Luba Perelmut and her daughter Lena

Luba Perelmut and her daughter Lena

This is Luba, Aron (Arkadij) Perelmut's daughter, with her daugter Lena. Luba sent me this photo in a letter in the 1970s, when Lena was a baby. It was taken in Minsk. Luba is Filip Perelmut's grandchild. It's my father's family. Father's family came from Brest. They were more of a working class family. They all worked in the textile industry. My aunts, father's sisters were Genowefa, Fela, Ania and Mania, and my father had two brothers: Filip and one more, but I don?t remember his name. In 1920, when there was a revolutionary committee in Bialystok the three of them, two of father's sisters: Mania and Ania, and the youngest brother Filip left for Russia with the Red Army. Mania married Naum Pinski. Ania's husband was Natan Lapidus. Natan also fought the Germans, as a senior lieutenant. He fought like the entire family did. None of them are alive. I met them in 1941, when Belarus was under Russian occupation. That was when Father went to see his family, whom he hadn't seen for so many years. He was the oldest. And I also went there, to Russia, right before the war. And that was when I met one aunt, the second one, both are dead now, and my uncle Filip, who was in love with the Soviet Union. They all worked.

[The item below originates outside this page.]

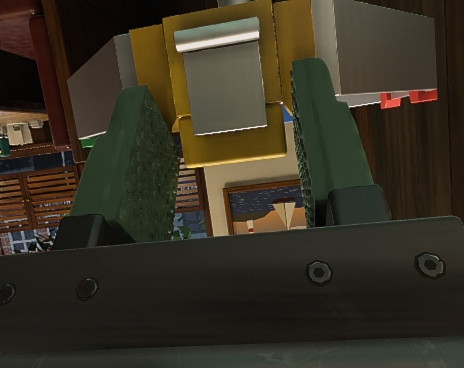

There were no losses in the family, because of Stalin's regime. And he explained to me that he had a job, that he appreciated how they cared for workers, how they cared for people. Filip died in the battle of Kursk in 1941. Aron, Zncle Filip's son, lived in Minsk, in Belarus. He changed his name to Arkadij after the war; he went to law school and was sent off to Minsk to the army. After he retired, because he was born in 1922, he also worked as a legal advisor. After 1989 Luba left for Canada. Lena is an adult today, she works in a library, but I don?t know exactly where.